IPv6 fragments are also not passed to application sockets until they have been reassembled. If reception of all packets is desired, link-level access (such as bpf(4)) must be used instead.
Outgoing packets automatically have an IPv6 header prepended to them (based on the destination address and the protocol number the socket was created with). Incoming packets are received by an application without the IPv6 header or any extension headers.
Outgoing packets will be fragmented automatically by the kernel if they are too large.
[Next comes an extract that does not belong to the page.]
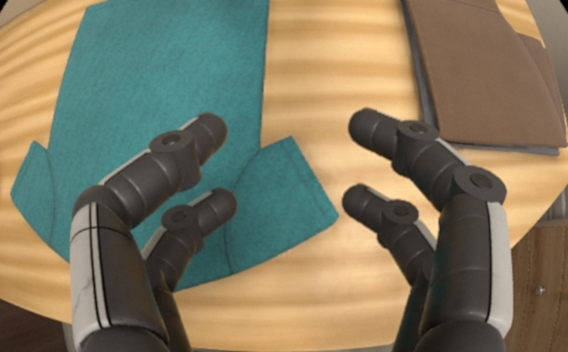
Incoming packets will be reassembled before being sent to the raw socket, so packet fragments or fragment headers will never be seen on a raw socket.
EXAMPLES
The following determines the hop limit on the next packet received:
struct iovec iov[2]; u_char buf[BUFSIZ]; struct cmsghdr *cm; struct msghdr m; int found, optval; u_char data[2048]; /* Create socket. */ (void)memset(&m, 0, sizeof(m)); (void)memset(&iov, 0, sizeof(iov)); iov[0].iov_base = data; /* buffer for packet payload */ iov[0].iov_len = sizeof(data); /* expected packet length */ m.msg_name = &from; /* sockaddr_in6 of peer */ m.msg_namelen = sizeof(from); m.msg_iov = iov; m.msg_iovlen = 1; m.msg_control = (caddr_t)buf; /* buffer for control messages */ m.msg_controllen = sizeof(buf); /* * Enable the hop limit value from received packets to be * returned along with the payload. */ optval = 1; if (setsockopt(s, IPPROTO_IPV6, IPV6_RECVHOPLIMIT, &optval, sizeof(optval)) == -1) err(1, "setsockopt"); found = 0; while (!found) { if (recvmsg(s, &m, 0) == -1) err(1, "recvmsg"); for (cm = CMSG_FIRSTHDR(&m); cm != NULL; cm = CMSG_NXTHDR(&m, cm)) { if (cm->cmsg_level == IPPROTO_IPV6 && cm->cmsg_type == IPV6_HOPLIMIT && cm->cmsg_len == CMSG_LEN(sizeof(int))) { found = 1; (void)printf("hop limit: %d\n", *(int *)CMSG_DATA(cm)); break; } } }
DIAGNOSTICS
A socket operation may fail with one of the following errors returned:
- [
EISCONN
] - when trying to establish a connection on a socket which already has one or when trying to send a datagram with the destination address specified and the socket is already connected.
- [
ENOTCONN
] - when trying to send a datagram, but no destination address is specified, and the socket hasn't been connected.
- [
ENOBUFS
] - when the system runs out of memory for an internal data structure.
- [
EADDRNOTAVAIL
] - when an attempt is made to create a socket with a network address for which no network interface exists.
- [
EACCES
] - when an attempt is made to create a raw IPv6 socket by a non-privileged process.
The following errors specific to IPv6 may occur when setting or getting header options:
- [
EINVAL
] - An unknown socket option name was given.
- [
EINVAL
] - An ancillary data object was improperly formed.
SEE ALSO
getsockopt(2), recv(2), send(2), setsockopt(2), socket(2), if_nametoindex(3), bpf(4), icmp6(4), inet6(4), netintro(4), tcp(4), udp(4)
STANDARDS
S. Deering and R. Hinden, Internet Protocol, Version 6 (IPv6) Specification, RFC 2460, December 1998.
R. Gilligan, S. Thomson, J. Bound, J. McCann, and W. Stevens, Basic Socket Interface Extensions for IPv6, RFC 3493, February 2003.
W. Stevens, M. Thomas, E. Nordmark, and T. Jinmei, Advanced Sockets Application Program Interface (API) for IPv6, RFC 3542, May 2003.
The IPV6_PORTRANGE
socket option and the
conflict resolution rule are not defined in the RFCs and should be
considered implementation dependent.